Car shouldn't slid

A free-body diagram for the car is shown at left. Both the normal force, $N$ (blue components) and the friction force, $f$ (red components) have been resolved into horizontal and vertical components. Notice that there are three vectors in the vertical direction, and:

$N \cdot cos(\theta) = mg + f \cdot sin(\theta)$

Using the approximation $f = \mu N$ , where $\mu$ is the coefficient of friction, gives:

$N = \frac{mg}{cos(\theta) - \mu \cdot sin(\theta)}$

If the coefficient of friction is zero, this reduces to the same normal force as we derived for no-friction, which is reassuring. If the coefficient of friction is not zero, notice that the normal force will be larger than it was in the no-friction case. Now, in the horizontal direction:

$F_{net} = N sin(\theta) + f cos(\theta) = N sin(\theta) + \mu \cdot N cos(\theta) = N(sin(\theta) + \mu cos(\theta)) = (\frac{mg}{cos(\theta) - \mu sin(\theta)})(sin(\theta + \mu cos(\theta)) = \boxed{\frac{sin(\theta) + \mu cos(\theta)}{cos(\theta) - \mu sin(\theta)} \cdot mg}.$

Here, the term $f \cdot cos(\theta)$ is friction's contribution to the centripetal force. Also, notice again that if $\mu = 0$ , this result reduces to the same $F_{net}$ as the no-friction case.
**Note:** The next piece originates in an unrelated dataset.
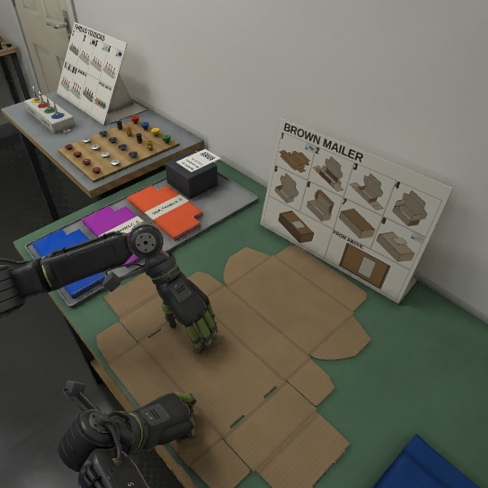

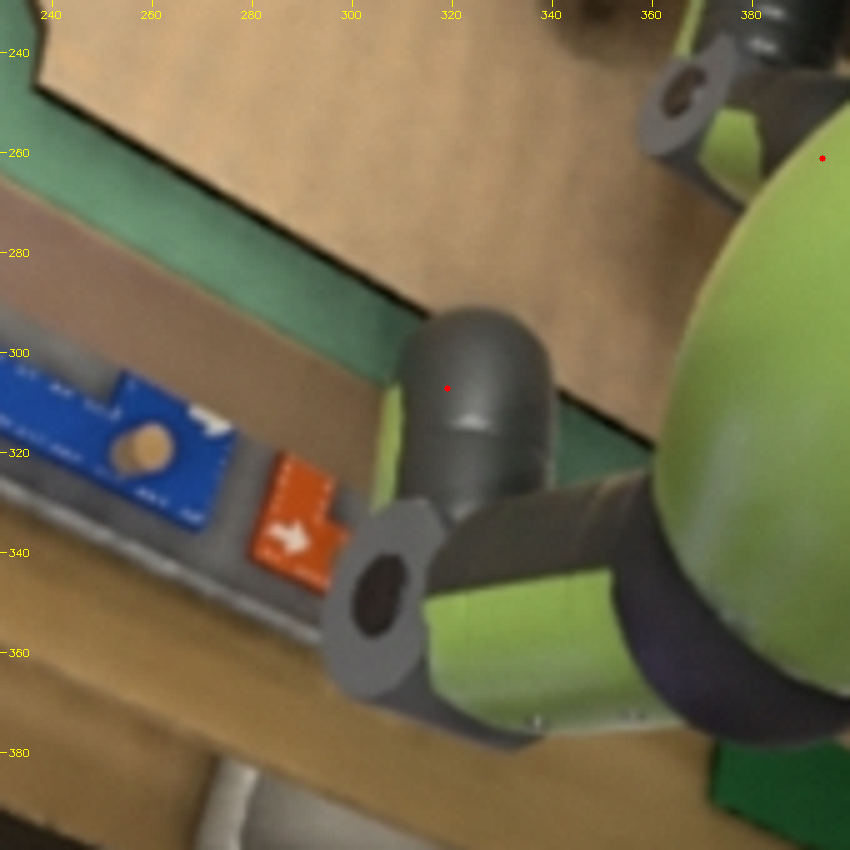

Now, since the net force provides the centripetal force to turn the car:

$F_{net} = F_{centripetal} \Rightarrow \frac{sin(\theta) + \mu cos(\theta)}{cos(\theta) - \mu sin(\theta)} \cdot mg = \frac{mv^2}{R}$ ;

and solving for $v$ gives:

$v = \sqrt{ (\frac{sin(\theta) + \mu cos(\theta)}{cos(\theta) - \mu sin(\theta)}) \cdot gR} = \sqrt{ (\frac{sin(11) + (0.48) cos(11)}{cos(11) - (0.48) sin(11)})(9.8)(200)} = \boxed{38.2}$ m/s.